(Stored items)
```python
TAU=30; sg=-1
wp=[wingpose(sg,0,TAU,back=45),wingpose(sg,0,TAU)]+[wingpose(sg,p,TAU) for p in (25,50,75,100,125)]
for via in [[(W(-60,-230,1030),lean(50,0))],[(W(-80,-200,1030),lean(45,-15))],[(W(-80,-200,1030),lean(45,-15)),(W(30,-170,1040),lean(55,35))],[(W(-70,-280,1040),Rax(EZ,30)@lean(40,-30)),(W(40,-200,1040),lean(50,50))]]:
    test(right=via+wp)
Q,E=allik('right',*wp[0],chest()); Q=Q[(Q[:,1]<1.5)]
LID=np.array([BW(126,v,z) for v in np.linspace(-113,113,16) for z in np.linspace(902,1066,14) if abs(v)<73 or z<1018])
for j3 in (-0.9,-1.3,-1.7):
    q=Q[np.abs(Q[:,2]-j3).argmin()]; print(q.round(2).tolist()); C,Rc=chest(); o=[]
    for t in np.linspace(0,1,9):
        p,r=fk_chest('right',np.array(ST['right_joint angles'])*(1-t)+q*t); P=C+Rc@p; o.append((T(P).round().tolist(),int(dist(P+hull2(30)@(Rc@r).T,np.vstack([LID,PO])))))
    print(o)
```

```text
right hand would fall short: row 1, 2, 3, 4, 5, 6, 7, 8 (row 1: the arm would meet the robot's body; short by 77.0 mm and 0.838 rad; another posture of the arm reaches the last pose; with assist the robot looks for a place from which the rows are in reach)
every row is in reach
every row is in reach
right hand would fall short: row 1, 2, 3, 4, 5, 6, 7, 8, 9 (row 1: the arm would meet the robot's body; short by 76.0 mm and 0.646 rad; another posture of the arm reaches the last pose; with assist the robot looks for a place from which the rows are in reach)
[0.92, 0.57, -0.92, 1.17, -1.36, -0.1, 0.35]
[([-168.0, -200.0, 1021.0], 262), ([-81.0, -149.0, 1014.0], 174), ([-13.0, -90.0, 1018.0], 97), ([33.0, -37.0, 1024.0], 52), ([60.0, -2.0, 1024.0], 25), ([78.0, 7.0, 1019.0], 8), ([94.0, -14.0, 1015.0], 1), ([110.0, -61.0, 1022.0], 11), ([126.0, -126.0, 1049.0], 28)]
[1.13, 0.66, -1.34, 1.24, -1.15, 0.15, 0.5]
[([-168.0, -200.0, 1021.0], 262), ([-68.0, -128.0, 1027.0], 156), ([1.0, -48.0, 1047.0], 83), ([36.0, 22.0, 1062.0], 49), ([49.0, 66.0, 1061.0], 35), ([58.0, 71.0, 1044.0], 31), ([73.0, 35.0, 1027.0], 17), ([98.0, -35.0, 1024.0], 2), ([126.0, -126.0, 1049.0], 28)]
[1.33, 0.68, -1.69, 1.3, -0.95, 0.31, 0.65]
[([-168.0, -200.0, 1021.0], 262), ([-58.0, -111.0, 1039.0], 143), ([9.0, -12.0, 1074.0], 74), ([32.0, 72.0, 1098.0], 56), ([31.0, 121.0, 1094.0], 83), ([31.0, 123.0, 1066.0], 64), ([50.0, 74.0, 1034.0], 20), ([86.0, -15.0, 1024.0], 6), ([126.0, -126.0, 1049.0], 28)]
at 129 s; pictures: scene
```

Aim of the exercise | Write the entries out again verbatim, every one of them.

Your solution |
```python
TAU=30; sg=-1
wp=[wingpose(sg,0,TAU,back=45),wingpose(sg,0,TAU)]+[wingpose(sg,p,TAU) for p in (25,50,75,100,125)]
for via in [[(W(-60,-230,1030),lean(50,0))],[(W(-80,-200,1030),lean(45,-15))],[(W(-80,-200,1030),lean(45,-15)),(W(30,-170,1040),lean(55,35))],[(W(-70,-280,1040),Rax(EZ,30)@lean(40,-30)),(W(40,-200,1040),lean(50,50))]]:
    test(right=via+wp)
Q,E=allik('right',*wp[0],chest()); Q=Q[(Q[:,1]<1.5)]
LID=np.array([BW(126,v,z) for v in np.linspace(-113,113,16) for z in np.linspace(902,1066,14) if abs(v)<73 or z<1018])
for j3 in (-0.9,-1.3,-1.7):
    q=Q[np.abs(Q[:,2]-j3).argmin()]; print(q.round(2).tolist()); C,Rc=chest(); o=[]
    for t in np.linspace(0,1,9):
        p,r=fk_chest('right',np.array(ST['right_joint angles'])*(1-t)+q*t); P=C+Rc@p; o.append((T(P).round().tolist(),int(dist(P+hull2(30)@(Rc@r).T,np.vstack([LID,PO])))))
    print(o)
```

```text
right hand would fall short: row 1, 2, 3, 4, 5, 6, 7, 8 (row 1: the arm would meet the robot's body; short by 77.0 mm and 0.838 rad; another posture of the arm reaches the last pose; with assist the robot looks for a place from which the rows are in reach)
every row is in reach
every row is in reach
right hand would fall short: row 1, 2, 3, 4, 5, 6, 7, 8, 9 (row 1: the arm would meet the robot's body; short by 76.0 mm and 0.646 rad; another posture of the arm reaches the last pose; with assist the robot looks for a place from which the rows are in reach)
[0.92, 0.57, -0.92, 1.17, -1.36, -0.1, 0.35]
[([-168.0, -200.0, 1021.0], 262), ([-81.0, -149.0, 1014.0], 174), ([-13.0, -90.0, 1018.0], 97), ([33.0, -37.0, 1024.0], 52), ([60.0, -2.0, 1024.0], 25), ([78.0, 7.0, 1019.0], 8), ([94.0, -14.0, 1015.0], 1), ([110.0, -61.0, 1022.0], 11), ([126.0, -126.0, 1049.0], 28)]
[1.13, 0.66, -1.34, 1.24, -1.15, 0.15, 0.5]
[([-168.0, -200.0, 1021.0], 262), ([-68.0, -128.0, 1027.0], 156), ([1.0, -48.0, 1047.0], 83), ([36.0, 22.0, 1062.0], 49), ([49.0, 66.0, 1061.0], 35), ([58.0, 71.0, 1044.0], 31), ([73.0, 35.0, 1027.0], 17), ([98.0, -35.0, 1024.0], 2), ([126.0, -126.0, 1049.0], 28)]
[1.33, 0.68, -1.69, 1.3, -0.95, 0.31, 0.65]
[([-168.0, -200.0, 1021.0], 262), ([-58.0, -111.0, 1039.0], 143), ([9.0, -12.0, 1074.0], 74), ([32.0, 72.0, 1098.0], 56), ([31.0, 121.0, 1094.0], 83), ([31.0, 123.0, 1066.0], 64), ([50.0, 74.0, 1034.0], 20), ([86.0, -15.0, 1024.0], 6), ([126.0, -126.0, 1049.0], 28)]
at 129 s; pictures: scene
```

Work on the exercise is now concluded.